More supports are needed for players recovering from injuries, she maintained. “I would like to see a fund so that players are compensated when they are out, you have people playing sport giving freely of their time, everything they do is for their sport, when they are injured a lot of players would have said to me that when they’re sitting on the sideline not being involved mentally or physically that it’s a very difficult place to be watching teammates train or play without being able to get involved. On the other side, you might be out of work and could be married with children paying a mortgage with everyday bills and now an injury which means your income is gone. The GAA and insurance companies are big enough, the support has to be there for players, they have to be supported and if we don’t support them it’s not going to carry on in the community spirit that it should”.
December saw the Mayo native call time on stint on the County Executive. “You get to a stage where you say ‘I’ve done my bit’, I think I had, I was very happy to leave it when I had a good pot of money in the bank for them and hopefully it will move on,” Bernie admitted.
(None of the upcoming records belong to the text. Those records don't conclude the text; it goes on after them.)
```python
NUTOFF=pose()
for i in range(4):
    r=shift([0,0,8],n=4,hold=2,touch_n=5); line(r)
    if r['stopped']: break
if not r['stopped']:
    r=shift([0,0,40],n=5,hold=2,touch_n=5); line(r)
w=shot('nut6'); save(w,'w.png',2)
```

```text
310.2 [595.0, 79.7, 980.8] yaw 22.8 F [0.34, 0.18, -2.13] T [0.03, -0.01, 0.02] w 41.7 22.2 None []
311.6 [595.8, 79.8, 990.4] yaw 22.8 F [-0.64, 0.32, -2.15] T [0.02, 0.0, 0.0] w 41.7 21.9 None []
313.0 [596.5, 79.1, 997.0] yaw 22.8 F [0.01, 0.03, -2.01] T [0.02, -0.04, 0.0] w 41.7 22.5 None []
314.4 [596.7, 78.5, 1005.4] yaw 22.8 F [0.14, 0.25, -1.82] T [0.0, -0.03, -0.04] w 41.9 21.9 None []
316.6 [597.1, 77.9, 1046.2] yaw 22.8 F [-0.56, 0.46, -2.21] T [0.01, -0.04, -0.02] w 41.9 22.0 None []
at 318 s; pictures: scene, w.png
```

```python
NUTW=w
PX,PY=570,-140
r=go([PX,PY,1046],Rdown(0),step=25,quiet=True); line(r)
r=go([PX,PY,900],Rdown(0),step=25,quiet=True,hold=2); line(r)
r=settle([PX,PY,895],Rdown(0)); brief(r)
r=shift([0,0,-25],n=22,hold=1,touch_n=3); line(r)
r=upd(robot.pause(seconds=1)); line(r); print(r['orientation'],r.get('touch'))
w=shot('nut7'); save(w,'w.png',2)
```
Her time as secretary she described as the most challenging due to the changing make up of the Board but playing a part in improving their financial state is an achievement she is proud of.
As Chairperson, the decision was made to drop Clare from senior to intermediate. “It was a difficult decision to make, we definitely made the decision, I know that now when I see how difficult it is for us to get out of intermediate, with a bit of luck last year they could have got out but sometimes it’s not luck you need, you need a team that will come out of intermediate that is ready for senior football, if you’re not ready for senior football you will be ate alive, you will be destroyed mentally. It’s a big step for a lot of players and players not playing in the A division, if you’re playing in the A there is a higher level and a higher commitment from players, you’re competing with stronger teams and challenging yourself, it’s very easy to look like a good player when you’re playing a team not at the level of a senior player, you can look good but when you’re put up against the big players and the committed players that is when you measure yourself. The right decision was to go down to intermediate, any competition you’re in it’s very hard to come out of because everyone else is on the same boat”.
For 2020, Bernie Regan will be taking up golf and getting more involved with ladies football in Wolfe Tones. She believes this could be the year that sees Clare return to the senior ranks and pinpoints coach Ger Keane as the man to help them do just that.